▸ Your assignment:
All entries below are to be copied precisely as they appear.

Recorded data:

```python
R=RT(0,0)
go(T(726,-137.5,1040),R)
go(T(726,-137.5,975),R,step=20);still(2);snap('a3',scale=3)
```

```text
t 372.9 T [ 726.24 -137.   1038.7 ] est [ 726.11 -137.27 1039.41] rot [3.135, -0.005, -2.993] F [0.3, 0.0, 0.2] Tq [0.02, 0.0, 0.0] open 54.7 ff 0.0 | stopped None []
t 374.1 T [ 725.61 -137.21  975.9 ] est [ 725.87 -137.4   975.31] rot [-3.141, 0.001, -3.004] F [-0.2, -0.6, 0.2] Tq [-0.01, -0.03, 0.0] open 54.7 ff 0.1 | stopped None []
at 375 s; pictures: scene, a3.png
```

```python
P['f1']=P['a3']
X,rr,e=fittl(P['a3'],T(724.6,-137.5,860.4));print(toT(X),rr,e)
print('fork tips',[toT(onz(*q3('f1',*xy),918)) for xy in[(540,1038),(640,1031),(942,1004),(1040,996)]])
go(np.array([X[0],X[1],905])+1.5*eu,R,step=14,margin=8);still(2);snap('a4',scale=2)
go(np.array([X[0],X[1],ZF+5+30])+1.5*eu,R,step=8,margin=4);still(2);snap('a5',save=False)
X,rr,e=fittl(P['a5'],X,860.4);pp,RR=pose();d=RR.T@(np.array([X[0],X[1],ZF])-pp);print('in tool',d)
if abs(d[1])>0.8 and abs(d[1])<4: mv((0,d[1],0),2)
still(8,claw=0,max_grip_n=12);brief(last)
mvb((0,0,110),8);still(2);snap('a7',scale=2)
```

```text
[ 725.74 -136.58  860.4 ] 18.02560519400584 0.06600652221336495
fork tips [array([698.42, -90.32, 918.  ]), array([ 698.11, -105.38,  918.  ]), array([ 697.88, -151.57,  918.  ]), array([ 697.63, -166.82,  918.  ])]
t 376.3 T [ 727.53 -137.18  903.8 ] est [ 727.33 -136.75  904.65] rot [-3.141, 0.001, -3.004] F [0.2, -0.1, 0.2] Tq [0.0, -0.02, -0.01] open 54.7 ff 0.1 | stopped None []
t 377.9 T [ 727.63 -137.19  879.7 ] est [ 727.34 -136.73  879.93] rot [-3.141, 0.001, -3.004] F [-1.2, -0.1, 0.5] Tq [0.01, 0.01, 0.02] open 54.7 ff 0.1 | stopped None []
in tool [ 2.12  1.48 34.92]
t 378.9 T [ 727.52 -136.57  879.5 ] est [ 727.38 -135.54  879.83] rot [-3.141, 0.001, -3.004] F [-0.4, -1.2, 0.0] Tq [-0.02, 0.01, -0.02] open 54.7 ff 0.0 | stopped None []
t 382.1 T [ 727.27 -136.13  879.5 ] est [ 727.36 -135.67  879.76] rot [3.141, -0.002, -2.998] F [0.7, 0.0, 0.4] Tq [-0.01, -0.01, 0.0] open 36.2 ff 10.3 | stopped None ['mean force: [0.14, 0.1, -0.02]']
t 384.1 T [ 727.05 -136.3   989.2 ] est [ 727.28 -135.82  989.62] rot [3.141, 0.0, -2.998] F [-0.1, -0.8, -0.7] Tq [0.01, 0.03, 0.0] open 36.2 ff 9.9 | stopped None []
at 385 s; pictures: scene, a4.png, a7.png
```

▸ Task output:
```python
R=RT(0,0)
go(T(726,-137.5,1040),R)
go(T(726,-137.5,975),R,step=20);still(2);snap('a3',scale=3)
```

```text
t 372.9 T [ 726.24 -137.   1038.7 ] est [ 726.11 -137.27 1039.41] rot [3.135, -0.005, -2.993] F [0.3, 0.0, 0.2] Tq [0.02, 0.0, 0.0] open 54.7 ff 0.0 | stopped None []
t 374.1 T [ 725.61 -137.21  975.9 ] est [ 725.87 -137.4   975.31] rot [-3.141, 0.001, -3.004] F [-0.2, -0.6, 0.2] Tq [-0.01, -0.03, 0.0] open 54.7 ff 0.1 | stopped None []
at 375 s; pictures: scene, a3.png
```

```python
P['f1']=P['a3']
X,rr,e=fittl(P['a3'],T(724.6,-137.5,860.4));print(toT(X),rr,e)
print('fork tips',[toT(onz(*q3('f1',*xy),918)) for xy in[(540,1038),(640,1031),(942,1004),(1040,996)]])
go(np.array([X[0],X[1],905])+1.5*eu,R,step=14,margin=8);still(2);snap('a4',scale=2)
go(np.array([X[0],X[1],ZF+5+30])+1.5*eu,R,step=8,margin=4);still(2);snap('a5',save=False)
X,rr,e=fittl(P['a5'],X,860.4);pp,RR=pose();d=RR.T@(np.array([X[0],X[1],ZF])-pp);print('in tool',d)
if abs(d[1])>0.8 and abs(d[1])<4: mv((0,d[1],0),2)
still(8,claw=0,max_grip_n=12);brief(last)
mvb((0,0,110),8);still(2);snap('a7',scale=2)
```

```text
[ 725.74 -136.58  860.4 ] 18.02560519400584 0.06600652221336495
fork tips [array([698.42, -90.32, 918.  ]), array([ 698.11, -105.38,  918.  ]), array([ 697.88, -151.57,  918.  ]), array([ 697.63, -166.82,  918.  ])]
t 376.3 T [ 727.53 -137.18  903.8 ] est [ 727.33 -136.75  904.65] rot [-3.141, 0.001, -3.004] F [0.2, -0.1, 0.2] Tq [0.0, -0.02, -0.01] open 54.7 ff 0.1 | stopped None []
t 377.9 T [ 727.63 -137.19  879.7 ] est [ 727.34 -136.73  879.93] rot [-3.141, 0.001, -3.004] F [-1.2, -0.1, 0.5] Tq [0.01, 0.01, 0.02] open 54.7 ff 0.1 | stopped None []
in tool [ 2.12  1.48 34.92]
t 378.9 T [ 727.52 -136.57  879.5 ] est [ 727.38 -135.54  879.83] rot [-3.141, 0.001, -3.004] F [-0.4, -1.2, 0.0] Tq [-0.02, 0.01, -0.02] open 54.7 ff 0.0 | stopped None []
t 382.1 T [ 727.27 -136.13  879.5 ] est [ 727.36 -135.67  879.76] rot [3.141, -0.002, -2.998] F [0.7, 0.0, 0.4] Tq [-0.01, -0.01, 0.0] open 36.2 ff 10.3 | stopped None ['mean force: [0.14, 0.1, -0.02]']
t 384.1 T [ 727.05 -136.3   989.2 ] est [ 727.28 -135.82  989.62] rot [3.141, 0.0, -2.998] F [-0.1, -0.8, -0.7] Tq [0.01, 0.03, 0.0] open 36.2 ff 9.9 | stopped None []
at 385 s; pictures: scene, a4.png, a7.png
```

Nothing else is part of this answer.